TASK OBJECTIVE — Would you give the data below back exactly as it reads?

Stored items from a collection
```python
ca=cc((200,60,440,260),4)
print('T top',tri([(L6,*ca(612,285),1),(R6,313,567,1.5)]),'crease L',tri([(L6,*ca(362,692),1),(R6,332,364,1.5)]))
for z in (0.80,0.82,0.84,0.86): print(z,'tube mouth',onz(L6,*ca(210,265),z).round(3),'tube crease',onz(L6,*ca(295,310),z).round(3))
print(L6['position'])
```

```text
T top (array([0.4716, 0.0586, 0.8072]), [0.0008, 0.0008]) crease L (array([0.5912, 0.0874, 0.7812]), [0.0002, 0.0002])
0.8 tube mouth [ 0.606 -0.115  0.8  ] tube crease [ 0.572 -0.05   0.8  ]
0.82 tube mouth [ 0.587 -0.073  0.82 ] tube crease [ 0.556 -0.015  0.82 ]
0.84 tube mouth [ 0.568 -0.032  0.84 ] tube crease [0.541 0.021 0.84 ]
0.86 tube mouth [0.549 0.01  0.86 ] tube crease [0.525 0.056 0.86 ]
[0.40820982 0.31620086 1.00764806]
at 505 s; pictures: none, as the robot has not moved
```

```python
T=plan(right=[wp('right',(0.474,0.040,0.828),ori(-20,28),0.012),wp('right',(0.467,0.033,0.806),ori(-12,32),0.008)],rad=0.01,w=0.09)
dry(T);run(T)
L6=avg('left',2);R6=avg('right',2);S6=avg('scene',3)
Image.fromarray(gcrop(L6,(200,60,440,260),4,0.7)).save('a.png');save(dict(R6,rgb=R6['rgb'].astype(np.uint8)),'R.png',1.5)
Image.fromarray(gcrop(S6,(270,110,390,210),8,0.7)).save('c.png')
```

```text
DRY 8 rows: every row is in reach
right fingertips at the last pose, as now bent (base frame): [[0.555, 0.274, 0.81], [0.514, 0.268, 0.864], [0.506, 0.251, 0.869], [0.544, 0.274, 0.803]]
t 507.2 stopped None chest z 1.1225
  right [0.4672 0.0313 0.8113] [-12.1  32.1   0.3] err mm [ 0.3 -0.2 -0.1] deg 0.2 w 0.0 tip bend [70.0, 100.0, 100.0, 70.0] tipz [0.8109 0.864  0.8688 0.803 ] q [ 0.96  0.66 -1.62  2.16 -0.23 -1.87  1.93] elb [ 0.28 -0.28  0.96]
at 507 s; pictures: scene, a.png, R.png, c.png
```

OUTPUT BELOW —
```python
ca=cc((200,60,440,260),4)
print('T top',tri([(L6,*ca(612,285),1),(R6,313,567,1.5)]),'crease L',tri([(L6,*ca(362,692),1),(R6,332,364,1.5)]))
for z in (0.80,0.82,0.84,0.86): print(z,'tube mouth',onz(L6,*ca(210,265),z).round(3),'tube crease',onz(L6,*ca(295,310),z).round(3))
print(L6['position'])
```

```text
T top (array([0.4716, 0.0586, 0.8072]), [0.0008, 0.0008]) crease L (array([0.5912, 0.0874, 0.7812]), [0.0002, 0.0002])
0.8 tube mouth [ 0.606 -0.115  0.8  ] tube crease [ 0.572 -0.05   0.8  ]
0.82 tube mouth [ 0.587 -0.073  0.82 ] tube crease [ 0.556 -0.015  0.82 ]
0.84 tube mouth [ 0.568 -0.032  0.84 ] tube crease [0.541 0.021 0.84 ]
0.86 tube mouth [0.549 0.01  0.86 ] tube crease [0.525 0.056 0.86 ]
[0.40820982 0.31620086 1.00764806]
at 505 s; pictures: none, as the robot has not moved
```

```python
T=plan(right=[wp('right',(0.474,0.040,0.828),ori(-20,28),0.012),wp('right',(0.467,0.033,0.806),ori(-12,32),0.008)],rad=0.01,w=0.09)
dry(T);run(T)
L6=avg('left',2);R6=avg('right',2);S6=avg('scene',3)
Image.fromarray(gcrop(L6,(200,60,440,260),4,0.7)).save('a.png');save(dict(R6,rgb=R6['rgb'].astype(np.uint8)),'R.png',1.5)
Image.fromarray(gcrop(S6,(270,110,390,210),8,0.7)).save('c.png')
```

```text
DRY 8 rows: every row is in reach
right fingertips at the last pose, as now bent (base frame): [[0.555, 0.274, 0.81], [0.514, 0.268, 0.864], [0.506, 0.251, 0.869], [0.544, 0.274, 0.803]]
t 507.2 stopped None chest z 1.1225
  right [0.4672 0.0313 0.8113] [-12.1  32.1   0.3] err mm [ 0.3 -0.2 -0.1] deg 0.2 w 0.0 tip bend [70.0, 100.0, 100.0, 70.0] tipz [0.8109 0.864  0.8688 0.803 ] q [ 0.96  0.66 -1.62  2.16 -0.23 -1.87  1.93] elb [ 0.28 -0.28  0.96]
at 507 s; pictures: scene, a.png, R.png, c.png
```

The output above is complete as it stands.